但是,儿童也可以从他们对环境的“隐性知识”中受益。在被奴役期间,一些人在年幼时就在主要的行业中做学徒。Harden 强调了Edmond Albius 的例子。他在法属留尼汪岛殖民地被奴役时,发现了一种高效的香草种植方法,并沿用至今。
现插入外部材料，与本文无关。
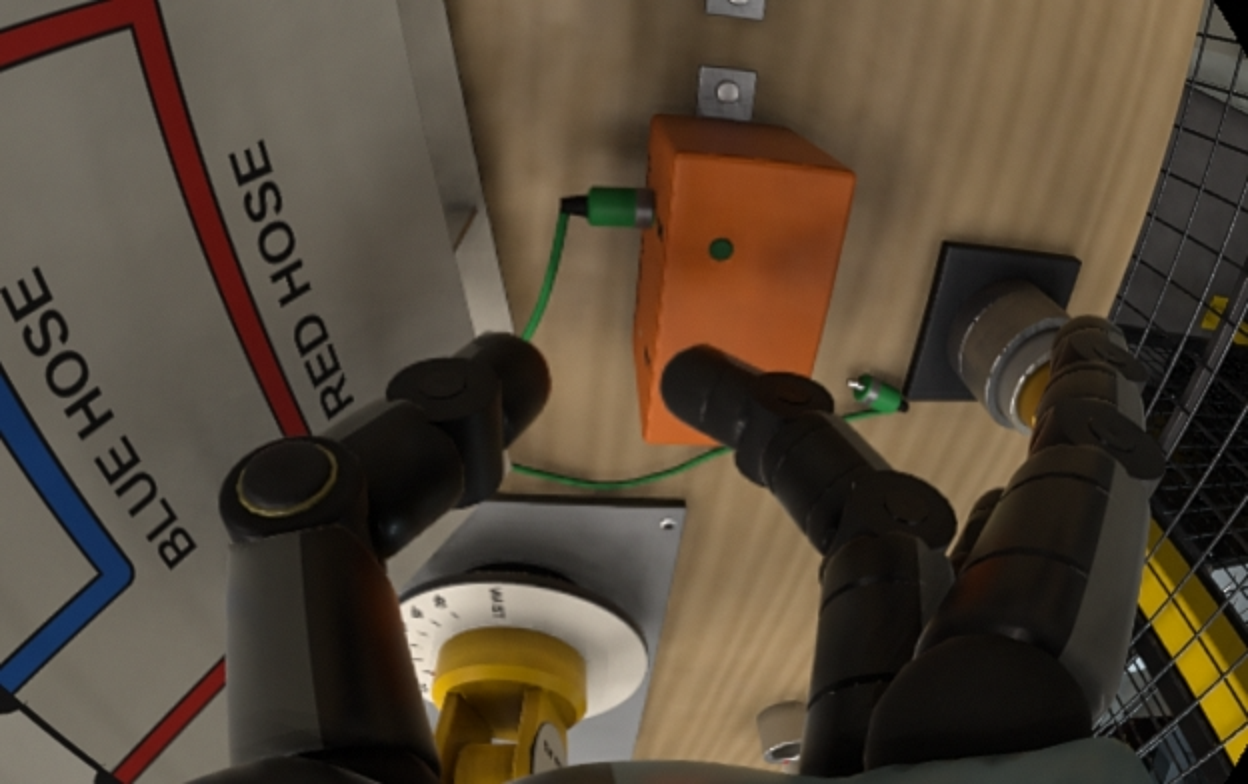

对于被奴役的儿童来说,周边环境是“痛苦与快乐”的源泉。由于忙碌的父母疏于照顾,他们可能会被蛇咬伤或发生意外,但也可以学习、玩耍和想象。Harden 接下来将探索的物质文化--奴隶儿童创造的玉米壳娃娃和游戏--以及这些物品如何将非洲民俗和文化传递给下一代。

非洲撒哈拉南部地区针对“奴隶掠夺者”的环境防御

随后,讨论主题转移到了大西洋对岸。加拿大马尼托巴大学教授Jacques Aymeric-Nsangou非洲撒哈拉以南地区西部的法莱梅山谷的风土深感兴趣。该山谷提供了关于非洲人民如何避免被奴役和被商品化的线索。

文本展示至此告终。